Cota nas universidades: Inclusão ou retrocesso?

Enviada em 30/11/2020

A Constituição Federal de 1988, documento jurídico mais importante do país, garante o acesso à educação básica e superior para todos os cidadãos. No entanto, sabe-se que a inclusão é algo que precisa ser mais bem aplicada no Brasil, tendo em vista a injustiça histórica que ainda é recente. Sob essa ótica, é fundamental combater a desigualdade social, bem como melhorar o ensino público para que haja equidade.

A princípio, cabe ressaltar a necessidade em dirimir a desarmonia social, sendo essa um fator preponderante para o desequilíbrio no núcleo populacional. Nesse viés, percebe-se que mesmo após a Abolição da Escravidão, em 1888, com a Lei Áurea, o preconceito e a suposta inferioridade dos pardos e negros ainda persistem em pleno século XXI. Dessa maneira, foi criada a Política Afirmativas com o objetivo de incluir a população considerada marginalizada e garantir o acesso às universidades. Assim, os reflexos da injustiça histórica não são repetidos, pelo contrário, é apenas lembrada para que o presente e o futuro sejam diferentes.

Além do mais, outro fator é o desnível entre a educação pública e particular. De acordo com Milton Santos, geógrafo brasileiro, a democracia só existe quando todos as pessoas tiverem acesso aos meus recursos.
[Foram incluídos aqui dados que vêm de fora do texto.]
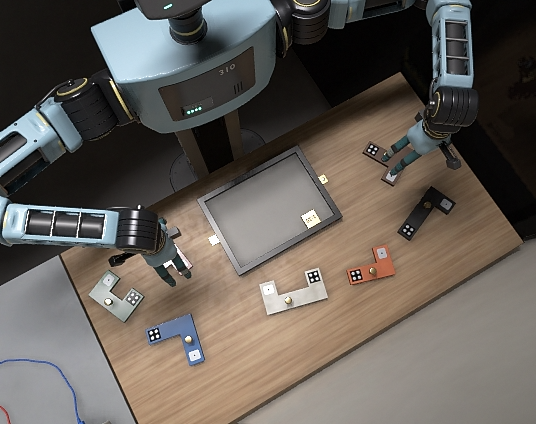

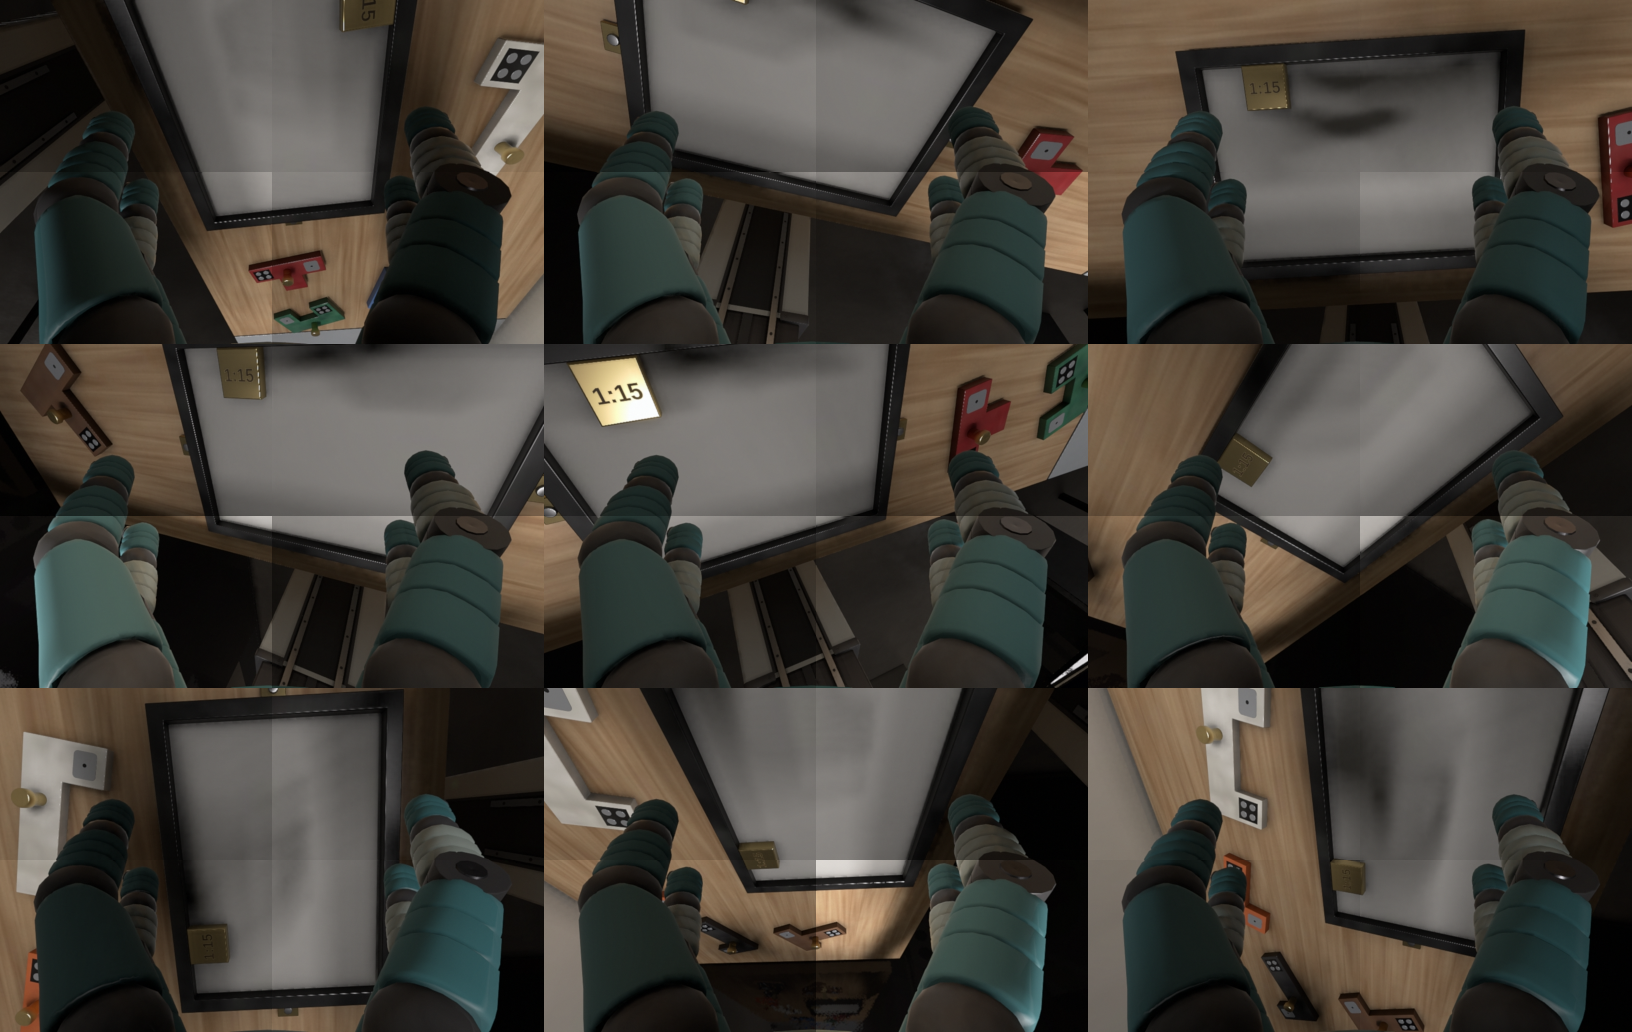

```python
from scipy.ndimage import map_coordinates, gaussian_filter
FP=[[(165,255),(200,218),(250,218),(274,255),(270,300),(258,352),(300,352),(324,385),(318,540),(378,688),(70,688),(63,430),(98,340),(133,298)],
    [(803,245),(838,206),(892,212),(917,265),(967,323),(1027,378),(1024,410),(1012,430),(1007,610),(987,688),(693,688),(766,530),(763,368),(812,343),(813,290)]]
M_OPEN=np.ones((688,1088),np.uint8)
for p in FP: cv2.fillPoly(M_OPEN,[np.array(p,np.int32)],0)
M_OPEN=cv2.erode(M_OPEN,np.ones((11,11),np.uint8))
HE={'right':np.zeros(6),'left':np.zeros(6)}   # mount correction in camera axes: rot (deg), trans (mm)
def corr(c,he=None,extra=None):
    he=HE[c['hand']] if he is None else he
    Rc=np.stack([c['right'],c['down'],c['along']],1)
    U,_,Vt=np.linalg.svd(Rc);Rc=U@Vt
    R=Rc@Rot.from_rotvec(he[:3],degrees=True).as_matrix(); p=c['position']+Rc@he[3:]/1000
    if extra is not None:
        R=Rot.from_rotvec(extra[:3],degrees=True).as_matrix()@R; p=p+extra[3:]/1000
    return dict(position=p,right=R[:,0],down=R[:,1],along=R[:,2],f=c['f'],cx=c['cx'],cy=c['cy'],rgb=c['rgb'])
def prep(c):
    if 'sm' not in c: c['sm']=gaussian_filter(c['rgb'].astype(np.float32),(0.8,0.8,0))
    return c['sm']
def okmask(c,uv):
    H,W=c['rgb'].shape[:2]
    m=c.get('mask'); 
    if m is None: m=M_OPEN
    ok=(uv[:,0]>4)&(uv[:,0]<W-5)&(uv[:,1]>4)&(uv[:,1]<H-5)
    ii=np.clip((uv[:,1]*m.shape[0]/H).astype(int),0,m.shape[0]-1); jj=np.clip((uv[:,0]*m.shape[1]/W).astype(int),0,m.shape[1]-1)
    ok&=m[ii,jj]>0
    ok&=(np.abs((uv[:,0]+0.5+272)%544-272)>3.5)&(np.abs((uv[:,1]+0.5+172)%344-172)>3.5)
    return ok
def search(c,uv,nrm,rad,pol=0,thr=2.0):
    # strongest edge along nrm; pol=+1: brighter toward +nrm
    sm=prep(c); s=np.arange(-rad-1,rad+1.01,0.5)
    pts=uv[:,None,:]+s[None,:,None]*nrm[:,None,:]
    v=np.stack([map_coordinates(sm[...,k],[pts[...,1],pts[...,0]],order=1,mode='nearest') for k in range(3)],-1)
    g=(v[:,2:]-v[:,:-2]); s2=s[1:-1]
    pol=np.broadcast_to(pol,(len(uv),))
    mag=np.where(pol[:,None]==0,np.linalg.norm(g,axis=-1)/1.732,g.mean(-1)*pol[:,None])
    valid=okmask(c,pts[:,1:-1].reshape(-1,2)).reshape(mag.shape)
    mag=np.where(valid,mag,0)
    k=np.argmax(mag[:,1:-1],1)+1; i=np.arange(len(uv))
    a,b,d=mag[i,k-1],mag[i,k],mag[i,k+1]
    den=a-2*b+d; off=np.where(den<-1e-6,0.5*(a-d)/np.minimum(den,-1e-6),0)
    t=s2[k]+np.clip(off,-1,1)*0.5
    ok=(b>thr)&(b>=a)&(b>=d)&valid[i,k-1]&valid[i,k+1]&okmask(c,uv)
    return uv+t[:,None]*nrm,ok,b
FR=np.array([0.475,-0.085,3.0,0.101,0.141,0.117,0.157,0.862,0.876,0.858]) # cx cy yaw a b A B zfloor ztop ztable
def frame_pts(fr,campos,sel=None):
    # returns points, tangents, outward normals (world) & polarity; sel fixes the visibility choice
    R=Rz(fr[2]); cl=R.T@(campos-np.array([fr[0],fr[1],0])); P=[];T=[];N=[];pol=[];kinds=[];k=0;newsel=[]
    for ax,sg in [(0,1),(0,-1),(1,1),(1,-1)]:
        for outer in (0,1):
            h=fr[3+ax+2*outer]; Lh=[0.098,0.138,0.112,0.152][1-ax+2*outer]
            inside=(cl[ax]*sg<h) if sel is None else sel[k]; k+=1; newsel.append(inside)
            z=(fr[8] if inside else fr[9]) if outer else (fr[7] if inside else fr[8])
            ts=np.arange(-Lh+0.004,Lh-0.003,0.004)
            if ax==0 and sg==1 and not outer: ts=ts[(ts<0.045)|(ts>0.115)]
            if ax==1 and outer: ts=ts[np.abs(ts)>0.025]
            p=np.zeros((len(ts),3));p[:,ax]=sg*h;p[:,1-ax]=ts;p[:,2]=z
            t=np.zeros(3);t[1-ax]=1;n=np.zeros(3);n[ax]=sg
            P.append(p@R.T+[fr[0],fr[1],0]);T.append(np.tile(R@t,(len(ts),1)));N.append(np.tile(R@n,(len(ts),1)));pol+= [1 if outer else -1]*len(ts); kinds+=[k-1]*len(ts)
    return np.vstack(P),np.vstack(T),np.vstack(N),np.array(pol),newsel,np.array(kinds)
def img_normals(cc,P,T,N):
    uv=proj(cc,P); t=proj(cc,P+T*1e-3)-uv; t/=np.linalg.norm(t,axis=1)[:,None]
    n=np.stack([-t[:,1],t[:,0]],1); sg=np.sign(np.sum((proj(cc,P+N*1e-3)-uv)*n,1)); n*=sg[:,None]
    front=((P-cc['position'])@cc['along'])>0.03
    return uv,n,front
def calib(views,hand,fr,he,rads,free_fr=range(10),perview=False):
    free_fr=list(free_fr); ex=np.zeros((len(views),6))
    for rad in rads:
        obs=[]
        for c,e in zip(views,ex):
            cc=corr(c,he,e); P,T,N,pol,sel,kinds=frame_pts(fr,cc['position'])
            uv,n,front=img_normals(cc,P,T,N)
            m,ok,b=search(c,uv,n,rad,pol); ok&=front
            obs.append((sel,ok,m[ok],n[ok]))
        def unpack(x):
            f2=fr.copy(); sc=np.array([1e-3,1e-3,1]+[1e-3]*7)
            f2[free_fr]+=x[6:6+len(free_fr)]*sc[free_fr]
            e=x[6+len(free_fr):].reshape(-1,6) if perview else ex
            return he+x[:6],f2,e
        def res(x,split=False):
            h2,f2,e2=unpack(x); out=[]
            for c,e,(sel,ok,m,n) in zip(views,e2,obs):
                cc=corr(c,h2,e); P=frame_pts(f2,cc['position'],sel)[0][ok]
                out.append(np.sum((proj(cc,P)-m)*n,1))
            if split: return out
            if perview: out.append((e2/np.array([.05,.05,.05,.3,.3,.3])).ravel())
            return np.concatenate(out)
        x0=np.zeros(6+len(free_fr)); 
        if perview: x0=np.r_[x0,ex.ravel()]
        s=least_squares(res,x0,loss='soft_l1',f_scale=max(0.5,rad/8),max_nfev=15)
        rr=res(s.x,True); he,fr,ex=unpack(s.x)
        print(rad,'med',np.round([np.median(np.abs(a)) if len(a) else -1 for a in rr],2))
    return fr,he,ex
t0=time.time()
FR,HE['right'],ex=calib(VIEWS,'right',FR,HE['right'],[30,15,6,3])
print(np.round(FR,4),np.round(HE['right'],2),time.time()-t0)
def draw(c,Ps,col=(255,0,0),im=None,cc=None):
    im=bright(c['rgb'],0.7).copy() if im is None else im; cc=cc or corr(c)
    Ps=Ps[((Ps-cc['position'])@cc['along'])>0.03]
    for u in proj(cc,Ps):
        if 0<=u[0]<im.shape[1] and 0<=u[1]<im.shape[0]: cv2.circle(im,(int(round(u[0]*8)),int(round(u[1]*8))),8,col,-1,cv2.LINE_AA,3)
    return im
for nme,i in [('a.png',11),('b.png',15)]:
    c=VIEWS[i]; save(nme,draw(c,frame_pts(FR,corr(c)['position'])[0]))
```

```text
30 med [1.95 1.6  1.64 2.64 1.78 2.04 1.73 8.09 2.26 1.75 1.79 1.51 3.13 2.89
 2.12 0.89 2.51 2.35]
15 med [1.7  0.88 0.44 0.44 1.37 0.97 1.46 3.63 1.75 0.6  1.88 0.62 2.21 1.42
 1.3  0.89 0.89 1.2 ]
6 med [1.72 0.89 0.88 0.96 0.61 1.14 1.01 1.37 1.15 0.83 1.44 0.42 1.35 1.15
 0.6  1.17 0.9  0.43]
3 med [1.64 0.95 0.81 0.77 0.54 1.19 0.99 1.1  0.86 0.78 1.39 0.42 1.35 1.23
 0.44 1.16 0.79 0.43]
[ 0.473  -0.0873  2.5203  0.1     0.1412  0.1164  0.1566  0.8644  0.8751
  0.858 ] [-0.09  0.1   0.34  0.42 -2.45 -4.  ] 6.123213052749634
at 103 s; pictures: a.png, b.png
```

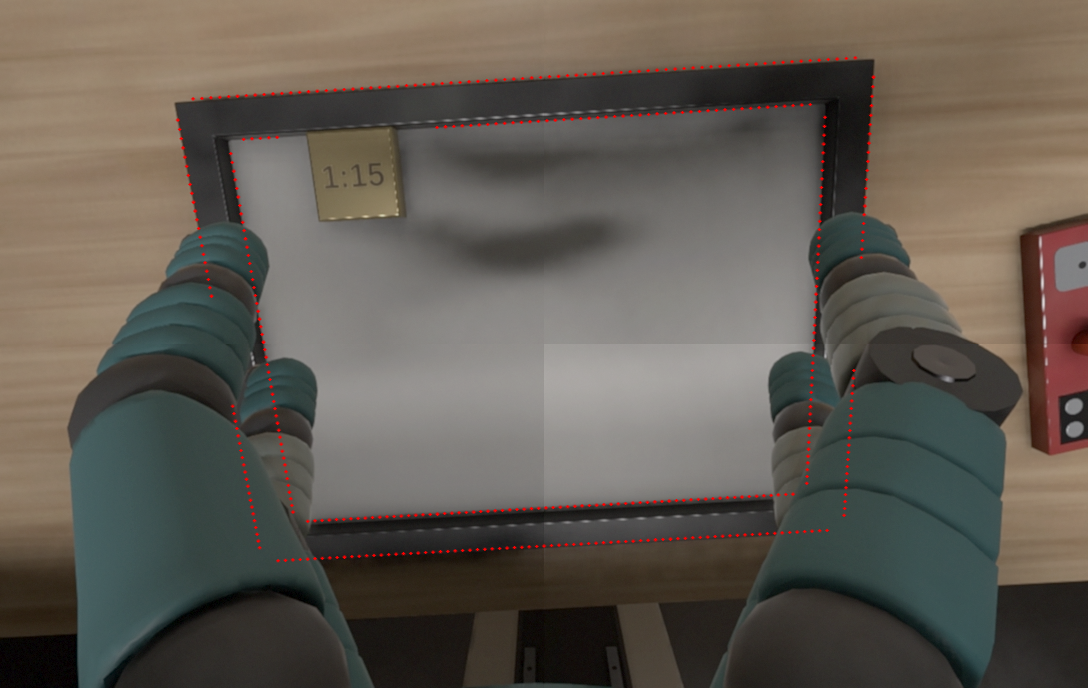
A partir desse pressuposto, evidencia-se que no Brasil a democracia existente é parcial, pois as oportunidades nem sempre são as mesmas. Prova disso é a diferença dos setores educacionais particulares e públicos, sendo esses, por vezes, sem o investimento necessário para se igualar aos outros, e a concorrência passa a ser não meritória, mas baseada nas desigualdades ao acesso.

Infere-se, portanto, que medidas precisam ser tomadas para que as garantias da Carta Magna sejam cumpridas na prática. Em vista disso, cabe ao governo, como instância máxima de administração executiva, investir no setor educacional, promovendo recursos que trarão equidade, como acesso a boas bibliotecas, computadores e aulas experimentais, por meio de políticas públicas e leis orçamentárias que forneçam verba para tal investimento. Por fim, faz-se necessário continuar com a aplicabilidade das leis de cotas, sendo melhor monitorada nas seleções de ingresso nas faculdades, através de equipes que não utilizam da parcialidade. Desse modo, as reproduções enraizadas de desigualdade não serão tratadas com normalidade e a geração futura terá novos passos.